CEO and Founder, Divorce.com

Marriage Therapy in Columbia, SC: Cost, How to Find One, and Whether It Works

By the time most Columbia couples search for a marriage therapist, the issue has been building for months — sometimes years. You're not starting too early.

This guide covers what marriage therapy actually costs in Columbia, how to find a good fit, insurance realities, and what to expect from the first few sessions.

Does Any of This Actually Work?

Couples therapy has more evidence behind it than people give it credit for — about a 70% improvement rate across the major modalities, with EFT around 75%. The methods are proven; what varies is commitment.

It works best when both partners genuinely want to improve the relationship, can be in the same room without it spiraling, are willing to do work between sessions, and each take some responsibility for the patterns. It struggles when one person has already decided to divorce, when there's untreated addiction, or when there's ongoing violence (individual work and safety planning come first).

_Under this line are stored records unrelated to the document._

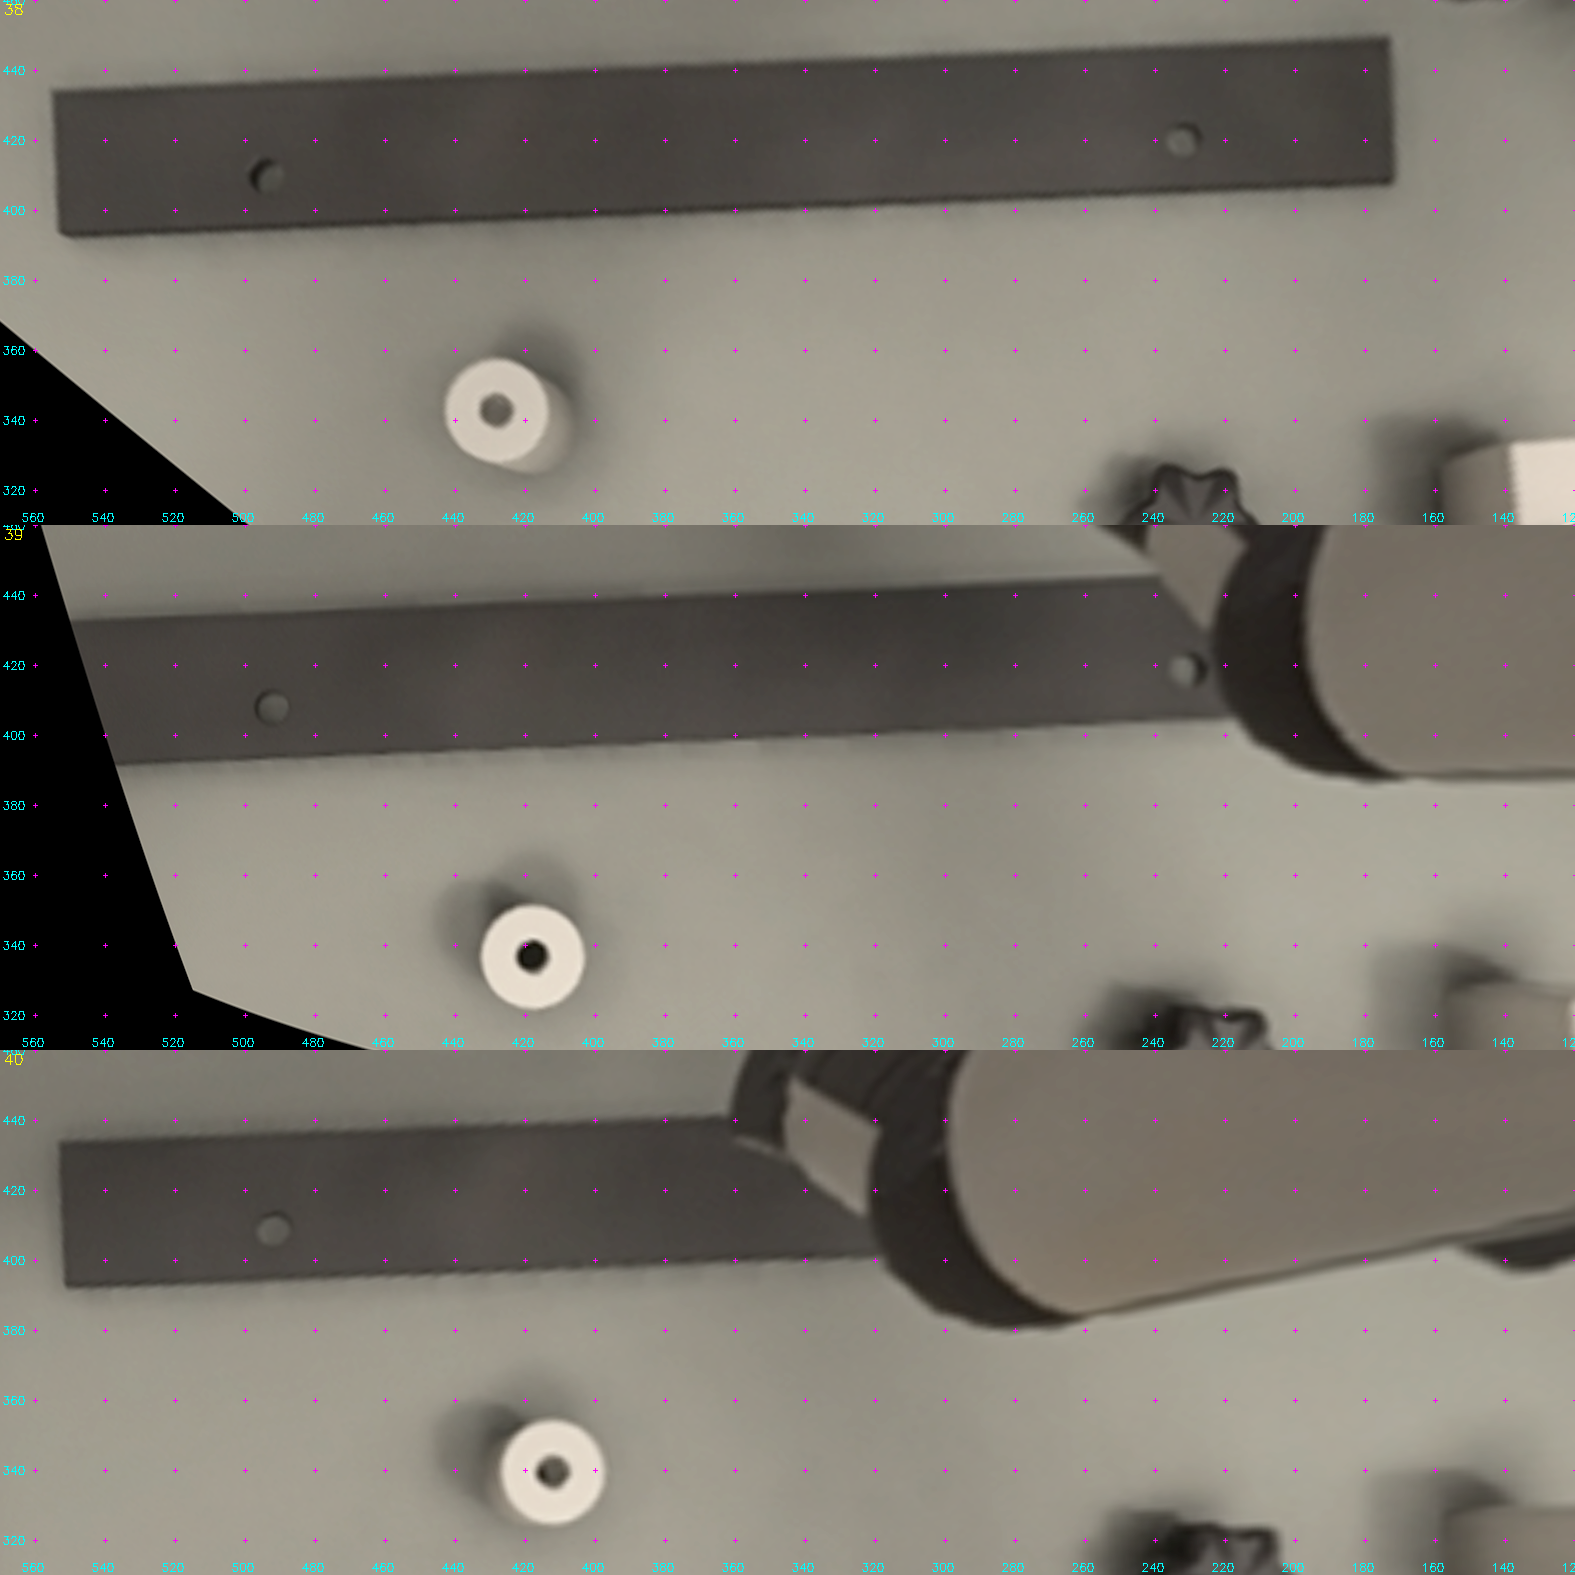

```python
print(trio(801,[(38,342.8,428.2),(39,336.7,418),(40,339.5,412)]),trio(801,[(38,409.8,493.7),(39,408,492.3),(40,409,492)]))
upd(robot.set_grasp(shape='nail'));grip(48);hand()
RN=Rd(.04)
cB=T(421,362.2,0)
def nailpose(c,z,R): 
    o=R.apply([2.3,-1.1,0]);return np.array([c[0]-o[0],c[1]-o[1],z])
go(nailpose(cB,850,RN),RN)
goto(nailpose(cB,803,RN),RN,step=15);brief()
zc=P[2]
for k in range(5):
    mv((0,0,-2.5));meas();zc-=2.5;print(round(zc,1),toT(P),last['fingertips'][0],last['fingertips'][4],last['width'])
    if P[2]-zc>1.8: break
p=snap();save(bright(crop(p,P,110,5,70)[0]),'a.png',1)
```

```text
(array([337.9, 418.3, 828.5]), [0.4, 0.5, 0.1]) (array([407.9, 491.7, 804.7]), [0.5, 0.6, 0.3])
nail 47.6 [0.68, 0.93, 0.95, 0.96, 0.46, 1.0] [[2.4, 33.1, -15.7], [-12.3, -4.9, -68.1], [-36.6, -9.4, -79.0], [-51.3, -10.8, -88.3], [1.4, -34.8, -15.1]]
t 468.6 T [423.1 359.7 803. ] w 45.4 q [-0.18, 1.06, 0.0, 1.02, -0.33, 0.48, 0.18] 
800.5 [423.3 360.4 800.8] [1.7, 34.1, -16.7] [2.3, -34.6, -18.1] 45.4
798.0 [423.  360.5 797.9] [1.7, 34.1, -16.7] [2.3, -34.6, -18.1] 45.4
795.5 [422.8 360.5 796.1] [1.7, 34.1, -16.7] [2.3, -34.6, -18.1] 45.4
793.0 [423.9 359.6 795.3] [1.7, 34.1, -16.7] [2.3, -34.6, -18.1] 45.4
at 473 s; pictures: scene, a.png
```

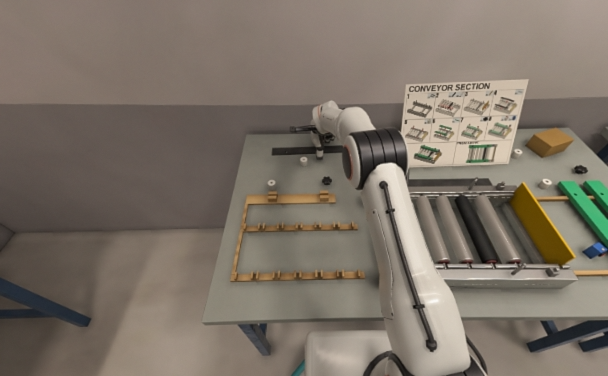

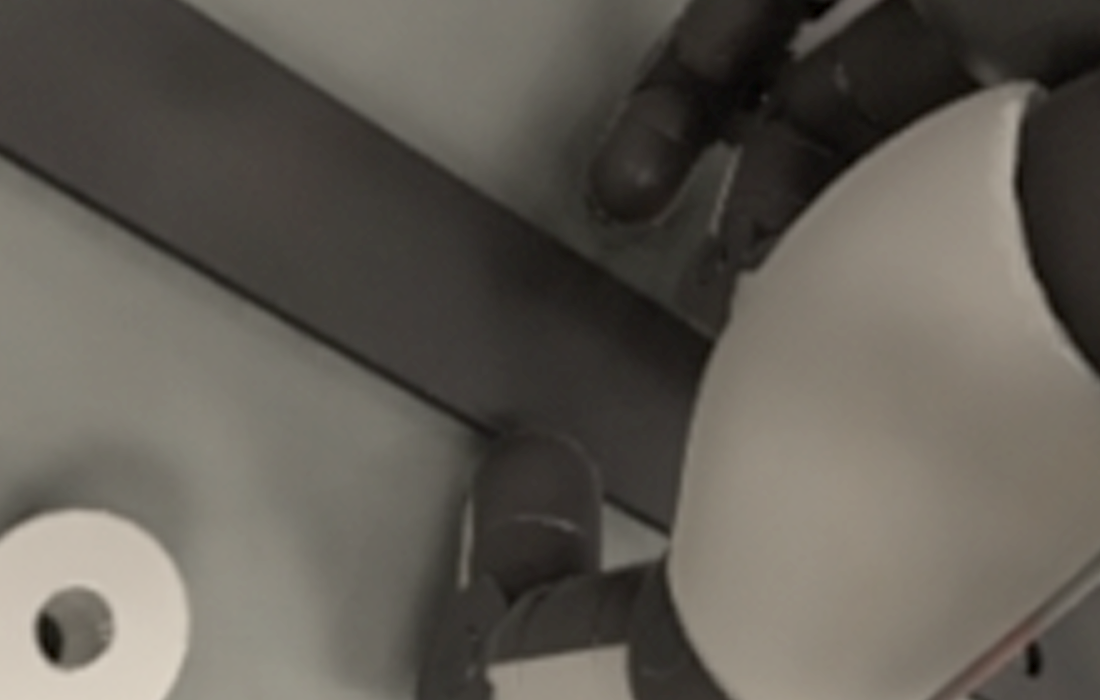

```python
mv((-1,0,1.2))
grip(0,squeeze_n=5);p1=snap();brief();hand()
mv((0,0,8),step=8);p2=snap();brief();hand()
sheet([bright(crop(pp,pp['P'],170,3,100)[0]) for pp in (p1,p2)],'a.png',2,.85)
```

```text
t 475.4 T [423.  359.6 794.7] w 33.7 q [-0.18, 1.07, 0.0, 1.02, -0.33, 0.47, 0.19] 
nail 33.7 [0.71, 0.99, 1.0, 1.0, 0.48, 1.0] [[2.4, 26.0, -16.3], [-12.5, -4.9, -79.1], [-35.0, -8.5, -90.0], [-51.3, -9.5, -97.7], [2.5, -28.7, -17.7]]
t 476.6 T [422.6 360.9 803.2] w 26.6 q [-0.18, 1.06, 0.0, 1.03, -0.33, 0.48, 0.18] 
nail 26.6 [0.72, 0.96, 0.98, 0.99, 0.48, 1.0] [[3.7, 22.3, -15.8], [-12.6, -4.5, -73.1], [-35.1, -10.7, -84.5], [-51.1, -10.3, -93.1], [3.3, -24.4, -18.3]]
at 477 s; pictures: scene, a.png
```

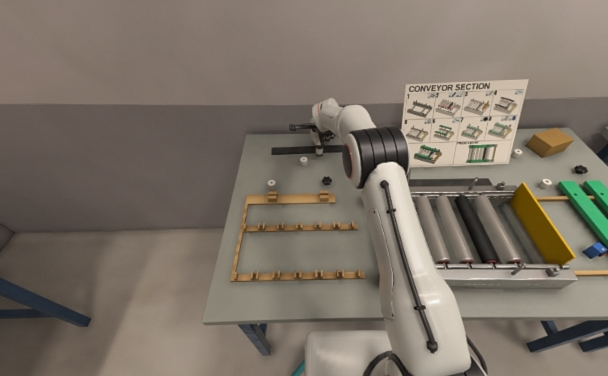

Even when therapy doesn't save the marriage, it usually helps couples separate with less damage — fewer attorney hours, cleaner co-parenting, less long-term resentment.

What It Costs in Columbia

Marriage therapy in Columbia typically runs $120–$220 per session, depending on the therapist's credential, training (Gottman, EFT, sex-therapy certifications charge more), and location. The average is around $170.

  • LMFT or LCSW: $120–$180/session

  • LPC or LMHC: $130–$190/session

  • PhD or PsyD psychologist: $150–$220/session

Most couples start weekly for 8–12 weeks, then space to every other week. A standard 12–20 session course runs $1,440–$4,400 over 3–6 months. Compare that to a contested divorce, which routinely runs $10,000–$25,000+ per side — even a full therapy course is the cheaper bet, and the only one that might keep the marriage.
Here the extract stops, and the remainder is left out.